The typical topologist's sine curve $S$ contains a range on the $y$-axis and the function $\sin(1/x)$,
\begin{equation}\label{1}\tag{1} X = \{(0,y)| -1 \leq y \leq 1 \}, \quad Y = \{(x, \sin (1/x))| x>0\} \end{equation}
I want to modify this a bit by changing the range of $X$ to $-1 < y < 1$ so that,
\begin{equation}\label{2}\tag{2} X = \{(0,y)| -1 < y < 1 \}, \quad Y = \{(x, \sin (1/x))| x>0\} \end{equation}
Intuitively, we might seem to think that $S$ is disconnected due to the fact that it contains sets that are disjoint $X \cap Y = \emptyset$. However, the definition for being connected is that, $S$ is connected only if we cannot write it as $A \cup B = S$ for some nonempty open sets $A$, $B$, and that $A \cap B = \emptyset$.

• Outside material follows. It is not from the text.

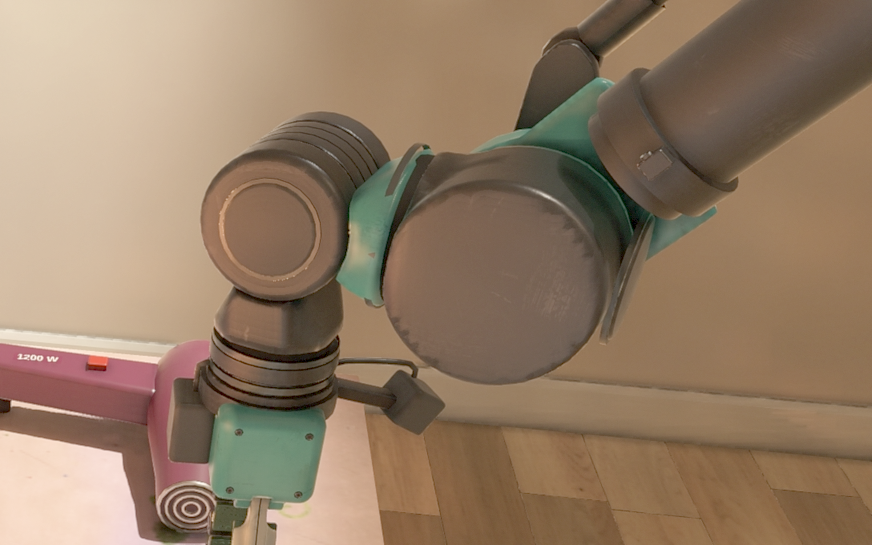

There is a proof for the connectedness of $S$ in $\eqref{1}$ which goes as follows (I'm not going to write the whole proof since that's not where my question lies): We assume (and know) that $Y$ is connected, we want to show that the closure of $Y$ labeled $\bar{Y}$ is connected. The closure $\bar{Y}$ will of course include $X$ so that $S = \bar{Y}$. Let us suppose that $\bar{Y}$ is disconnected, so there should be $A$, $B$ both nonempty open sets such that $A \cup B = \bar{Y}$ and $A \cap B = \emptyset$. The proof can be done to show in the end that either $A$ or $B$ must be empty, but this contradicts the assumption that both $A$, $B$ must be nonempty so $S = \bar{Y}$ must be connected.

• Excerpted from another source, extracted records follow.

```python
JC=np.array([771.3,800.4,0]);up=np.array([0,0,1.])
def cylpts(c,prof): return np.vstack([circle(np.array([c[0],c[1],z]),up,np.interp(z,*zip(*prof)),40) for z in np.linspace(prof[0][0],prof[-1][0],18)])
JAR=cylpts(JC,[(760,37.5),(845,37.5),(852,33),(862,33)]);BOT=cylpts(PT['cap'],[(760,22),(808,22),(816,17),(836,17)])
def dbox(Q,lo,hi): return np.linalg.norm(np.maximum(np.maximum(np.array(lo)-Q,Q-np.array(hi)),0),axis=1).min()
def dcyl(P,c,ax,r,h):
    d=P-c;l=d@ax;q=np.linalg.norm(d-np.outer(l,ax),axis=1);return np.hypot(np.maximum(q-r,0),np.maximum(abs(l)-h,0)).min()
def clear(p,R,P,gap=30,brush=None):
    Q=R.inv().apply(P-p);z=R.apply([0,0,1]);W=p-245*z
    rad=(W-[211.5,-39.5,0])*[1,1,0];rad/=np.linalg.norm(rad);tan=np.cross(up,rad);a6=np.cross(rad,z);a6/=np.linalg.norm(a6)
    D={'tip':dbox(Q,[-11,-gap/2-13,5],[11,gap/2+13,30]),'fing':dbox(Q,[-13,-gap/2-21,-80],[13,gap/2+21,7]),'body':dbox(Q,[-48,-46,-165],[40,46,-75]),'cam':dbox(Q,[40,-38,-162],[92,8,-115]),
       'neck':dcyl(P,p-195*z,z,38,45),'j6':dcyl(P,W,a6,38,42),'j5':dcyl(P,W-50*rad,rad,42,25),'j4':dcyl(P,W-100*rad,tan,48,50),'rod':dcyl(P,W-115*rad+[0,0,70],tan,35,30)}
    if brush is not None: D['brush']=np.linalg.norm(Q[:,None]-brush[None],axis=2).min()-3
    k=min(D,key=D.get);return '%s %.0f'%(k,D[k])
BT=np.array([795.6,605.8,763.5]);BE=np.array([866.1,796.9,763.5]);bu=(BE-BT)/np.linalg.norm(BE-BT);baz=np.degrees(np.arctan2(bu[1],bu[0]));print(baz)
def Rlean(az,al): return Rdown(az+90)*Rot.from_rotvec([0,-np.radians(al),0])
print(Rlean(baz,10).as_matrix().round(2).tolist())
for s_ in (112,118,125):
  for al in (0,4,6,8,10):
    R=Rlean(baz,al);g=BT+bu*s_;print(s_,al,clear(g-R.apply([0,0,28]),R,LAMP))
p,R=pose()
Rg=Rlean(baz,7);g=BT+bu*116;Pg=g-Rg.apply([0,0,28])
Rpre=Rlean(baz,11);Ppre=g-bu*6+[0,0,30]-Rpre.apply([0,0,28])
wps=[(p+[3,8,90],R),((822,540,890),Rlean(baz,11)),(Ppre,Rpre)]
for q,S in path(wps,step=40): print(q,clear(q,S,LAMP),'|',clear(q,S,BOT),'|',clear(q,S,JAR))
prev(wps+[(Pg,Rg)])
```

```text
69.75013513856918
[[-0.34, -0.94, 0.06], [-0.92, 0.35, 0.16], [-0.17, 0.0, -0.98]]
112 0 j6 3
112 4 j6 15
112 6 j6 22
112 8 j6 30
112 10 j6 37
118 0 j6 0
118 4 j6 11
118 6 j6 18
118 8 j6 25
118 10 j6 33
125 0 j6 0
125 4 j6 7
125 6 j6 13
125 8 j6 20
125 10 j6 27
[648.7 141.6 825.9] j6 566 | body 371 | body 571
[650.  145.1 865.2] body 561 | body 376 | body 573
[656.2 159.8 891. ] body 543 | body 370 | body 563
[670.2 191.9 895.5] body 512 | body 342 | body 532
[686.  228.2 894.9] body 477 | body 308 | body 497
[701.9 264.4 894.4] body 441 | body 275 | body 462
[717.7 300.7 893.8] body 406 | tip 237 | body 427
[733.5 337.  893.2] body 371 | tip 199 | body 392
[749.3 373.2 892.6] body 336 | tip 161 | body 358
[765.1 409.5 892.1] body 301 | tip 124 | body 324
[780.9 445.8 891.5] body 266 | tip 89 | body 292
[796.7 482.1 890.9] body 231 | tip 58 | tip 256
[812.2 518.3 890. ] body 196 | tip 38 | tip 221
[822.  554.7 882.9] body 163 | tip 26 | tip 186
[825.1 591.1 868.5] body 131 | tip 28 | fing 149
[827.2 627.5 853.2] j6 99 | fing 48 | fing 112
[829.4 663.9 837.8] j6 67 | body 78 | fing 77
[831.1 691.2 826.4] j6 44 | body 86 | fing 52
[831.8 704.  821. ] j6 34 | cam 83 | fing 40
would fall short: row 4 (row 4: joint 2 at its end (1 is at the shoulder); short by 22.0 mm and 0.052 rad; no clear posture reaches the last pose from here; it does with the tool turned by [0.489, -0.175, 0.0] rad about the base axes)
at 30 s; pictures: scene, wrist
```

The proof above involves arbitrary nonempty open sets $A$, $B$. We know that $X$ in $\eqref{1}$ is closed because it contains all of its boundary points, while $X$ in $\eqref{2}$ is neither closed nor open. Question, if we take the special case $A = X$, $B = Y$, is it correct to say that at least for this case, the condition $S = X \cup Y$ cannot be satisfied since $X$ in both cases is not open? Of course, that is why we need to show that there doesn't exist any nonempty open sets $A$, $B$ that can satisfy $A \cup B = S$ and $A \cap B = \emptyset$, not just for specific cases.

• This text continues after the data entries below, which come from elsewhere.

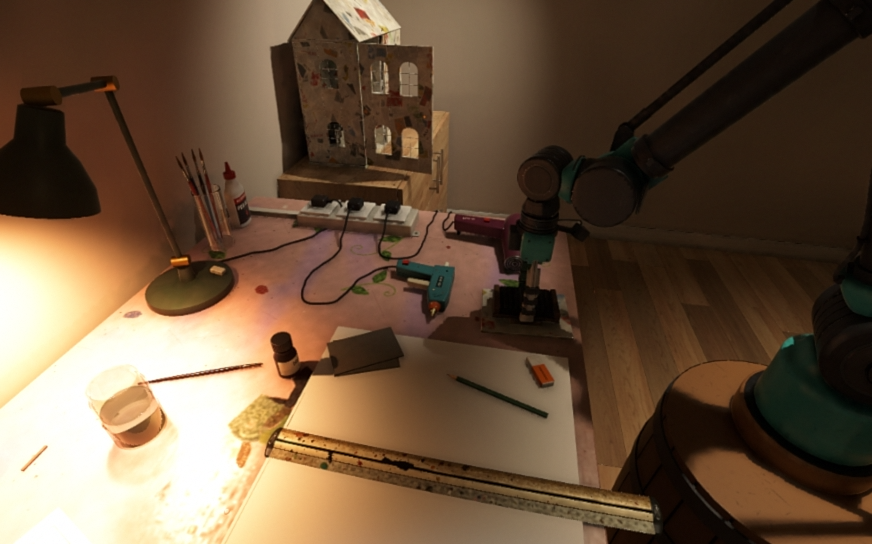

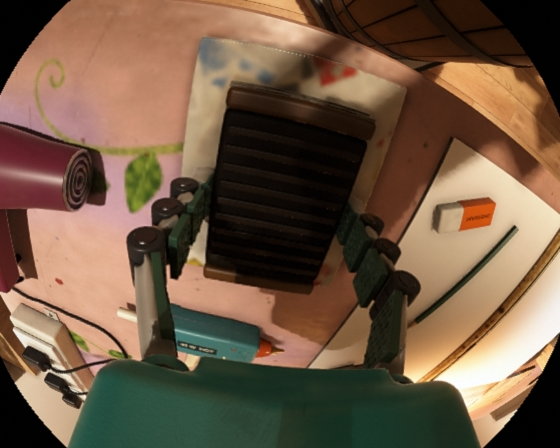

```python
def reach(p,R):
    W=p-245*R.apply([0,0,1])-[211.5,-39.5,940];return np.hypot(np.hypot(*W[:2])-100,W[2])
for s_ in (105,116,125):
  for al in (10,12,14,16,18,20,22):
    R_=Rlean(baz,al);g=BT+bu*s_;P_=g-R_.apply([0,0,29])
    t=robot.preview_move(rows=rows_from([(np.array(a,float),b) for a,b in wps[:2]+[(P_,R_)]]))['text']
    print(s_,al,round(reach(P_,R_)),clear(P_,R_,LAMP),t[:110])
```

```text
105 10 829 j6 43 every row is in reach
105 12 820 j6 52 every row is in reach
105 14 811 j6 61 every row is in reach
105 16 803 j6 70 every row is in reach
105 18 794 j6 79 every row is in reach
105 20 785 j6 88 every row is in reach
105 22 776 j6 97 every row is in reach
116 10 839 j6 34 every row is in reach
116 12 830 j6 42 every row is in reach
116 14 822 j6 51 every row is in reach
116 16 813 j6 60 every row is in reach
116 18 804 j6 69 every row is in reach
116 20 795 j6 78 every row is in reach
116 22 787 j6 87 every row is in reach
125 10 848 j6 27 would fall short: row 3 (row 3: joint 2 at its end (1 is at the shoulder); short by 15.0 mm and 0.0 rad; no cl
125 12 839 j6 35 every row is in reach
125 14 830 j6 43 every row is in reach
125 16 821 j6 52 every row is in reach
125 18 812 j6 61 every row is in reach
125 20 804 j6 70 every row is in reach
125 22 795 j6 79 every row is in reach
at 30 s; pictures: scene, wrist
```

I have added $\eqref{2}$ to emphasize what I'm thinking about the arguments involving the topologist's sine curve, which involves $X$ not being open, such that whatever proof works for $\eqref{1}$ should also work for $\eqref{2}$. In other words, is it correct to say that whatever proof for the topologist's sine curve, it doesn't matter whether $-1 \leq y \leq 1$ or $-1 < y < 1$? My point is, it seems like whether the proofs for both cases will differ hinges on the fact that $X$ is not open.